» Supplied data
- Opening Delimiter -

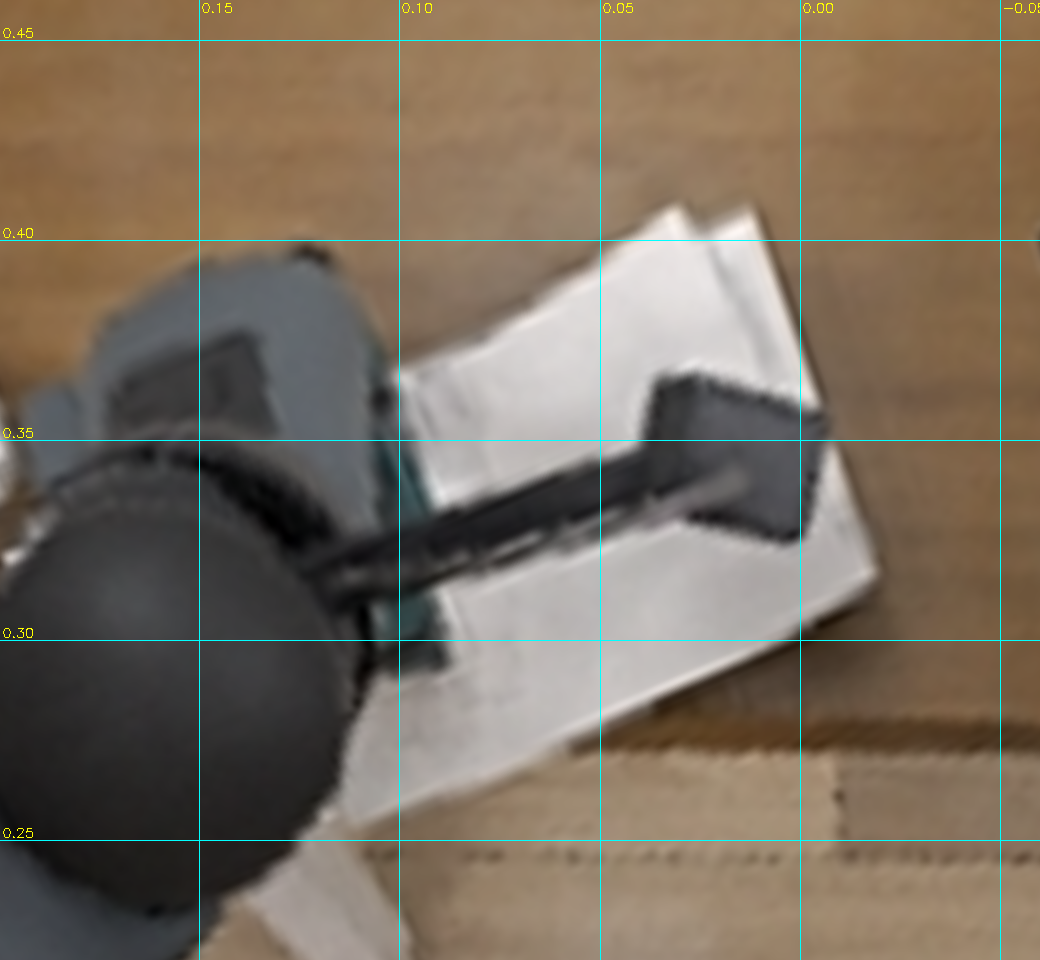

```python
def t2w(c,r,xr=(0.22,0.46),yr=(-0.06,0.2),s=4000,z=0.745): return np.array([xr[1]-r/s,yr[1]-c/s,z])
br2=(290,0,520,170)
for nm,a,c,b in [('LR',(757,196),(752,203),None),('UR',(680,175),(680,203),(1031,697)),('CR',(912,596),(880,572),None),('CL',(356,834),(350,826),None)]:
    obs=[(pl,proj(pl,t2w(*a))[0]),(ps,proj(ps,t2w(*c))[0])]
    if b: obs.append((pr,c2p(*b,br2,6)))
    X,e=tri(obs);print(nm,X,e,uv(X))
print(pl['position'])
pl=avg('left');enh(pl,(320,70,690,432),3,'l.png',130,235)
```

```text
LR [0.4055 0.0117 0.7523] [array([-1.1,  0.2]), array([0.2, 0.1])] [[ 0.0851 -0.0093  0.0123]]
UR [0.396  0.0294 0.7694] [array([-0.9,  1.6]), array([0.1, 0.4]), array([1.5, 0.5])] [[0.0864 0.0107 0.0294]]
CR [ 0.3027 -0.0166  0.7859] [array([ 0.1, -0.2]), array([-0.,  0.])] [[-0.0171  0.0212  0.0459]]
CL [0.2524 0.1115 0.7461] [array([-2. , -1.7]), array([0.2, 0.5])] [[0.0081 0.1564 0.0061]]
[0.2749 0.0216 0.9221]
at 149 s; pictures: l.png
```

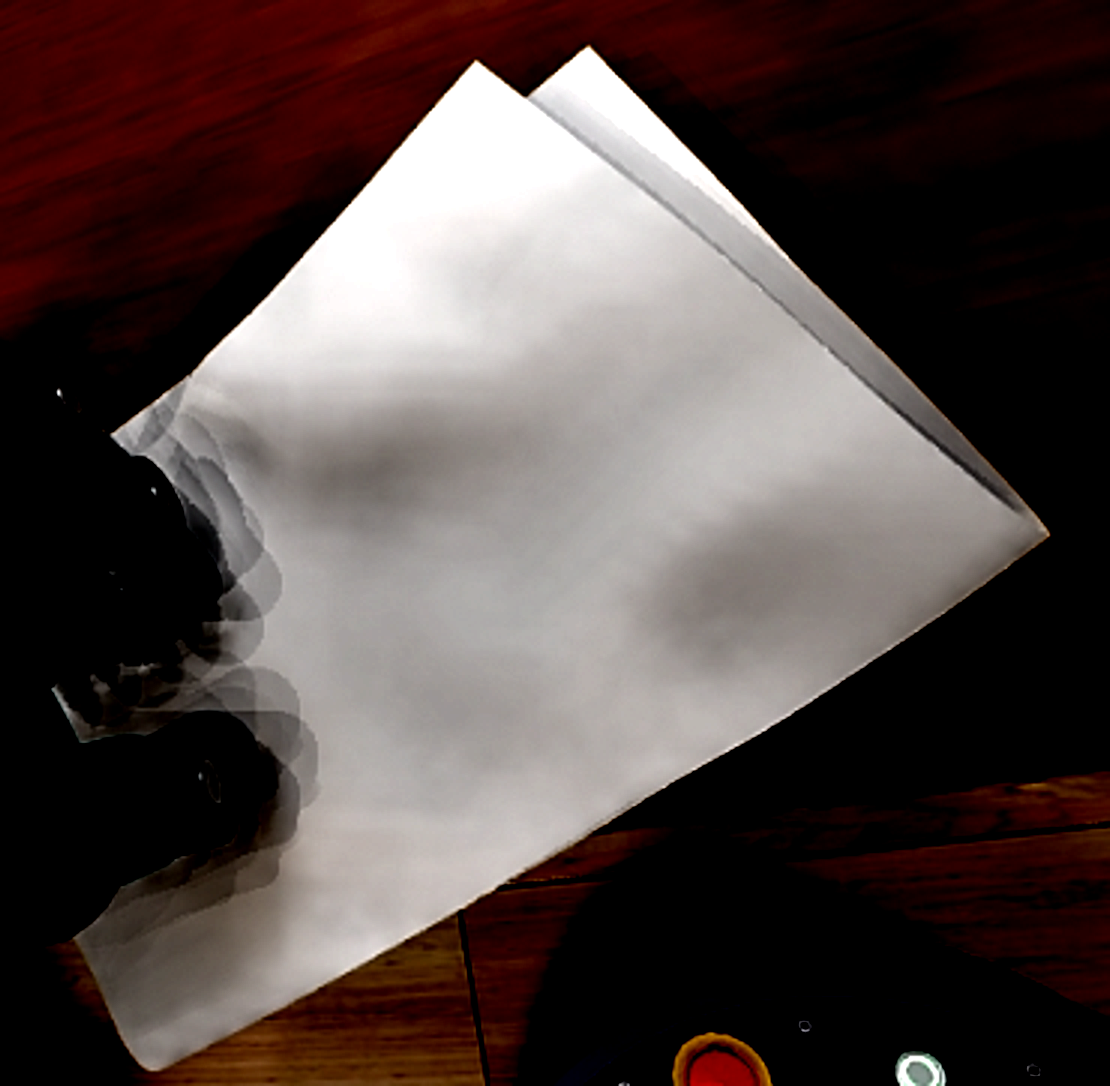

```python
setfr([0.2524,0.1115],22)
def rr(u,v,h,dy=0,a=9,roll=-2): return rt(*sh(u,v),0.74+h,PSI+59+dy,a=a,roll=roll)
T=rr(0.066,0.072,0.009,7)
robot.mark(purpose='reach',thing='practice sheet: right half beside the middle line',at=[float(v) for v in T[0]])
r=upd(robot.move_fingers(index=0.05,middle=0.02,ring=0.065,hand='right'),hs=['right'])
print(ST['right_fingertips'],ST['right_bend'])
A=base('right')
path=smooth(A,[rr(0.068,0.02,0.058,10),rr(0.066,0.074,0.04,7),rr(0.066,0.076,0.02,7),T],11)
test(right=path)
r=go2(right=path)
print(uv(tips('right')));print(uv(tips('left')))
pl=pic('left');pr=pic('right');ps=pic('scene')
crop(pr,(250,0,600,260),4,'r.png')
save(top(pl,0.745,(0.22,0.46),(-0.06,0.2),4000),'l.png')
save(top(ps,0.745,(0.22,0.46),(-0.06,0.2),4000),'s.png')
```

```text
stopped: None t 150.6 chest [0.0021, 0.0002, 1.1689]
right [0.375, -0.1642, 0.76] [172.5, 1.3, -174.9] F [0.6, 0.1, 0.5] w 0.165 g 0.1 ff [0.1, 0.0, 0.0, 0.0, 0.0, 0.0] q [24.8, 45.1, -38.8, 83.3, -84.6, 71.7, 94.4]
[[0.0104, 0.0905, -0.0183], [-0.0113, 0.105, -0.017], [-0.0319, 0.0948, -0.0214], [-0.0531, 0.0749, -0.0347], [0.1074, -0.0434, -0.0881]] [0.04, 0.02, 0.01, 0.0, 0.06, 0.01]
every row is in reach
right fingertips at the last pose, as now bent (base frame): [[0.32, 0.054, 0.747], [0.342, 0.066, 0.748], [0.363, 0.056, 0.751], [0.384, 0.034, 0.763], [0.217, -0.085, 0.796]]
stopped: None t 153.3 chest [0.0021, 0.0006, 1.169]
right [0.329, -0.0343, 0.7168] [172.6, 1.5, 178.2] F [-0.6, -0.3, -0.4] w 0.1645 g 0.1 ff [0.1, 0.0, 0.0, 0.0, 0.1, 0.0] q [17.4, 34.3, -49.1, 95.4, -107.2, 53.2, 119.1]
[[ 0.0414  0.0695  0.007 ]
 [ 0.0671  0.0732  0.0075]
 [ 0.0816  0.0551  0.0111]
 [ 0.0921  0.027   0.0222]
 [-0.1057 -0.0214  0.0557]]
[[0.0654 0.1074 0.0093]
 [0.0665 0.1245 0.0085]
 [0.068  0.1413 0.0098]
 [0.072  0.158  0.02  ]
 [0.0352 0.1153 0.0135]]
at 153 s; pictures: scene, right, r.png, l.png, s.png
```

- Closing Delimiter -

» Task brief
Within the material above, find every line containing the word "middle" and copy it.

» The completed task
robot.mark(purpose='reach',thing='practice sheet: right half beside the middle line',at=[float(v) for v in T[0]])
r=upd(robot.move_fingers(index=0.05,middle=0.02,ring=0.065,hand='right'),hs=['right'])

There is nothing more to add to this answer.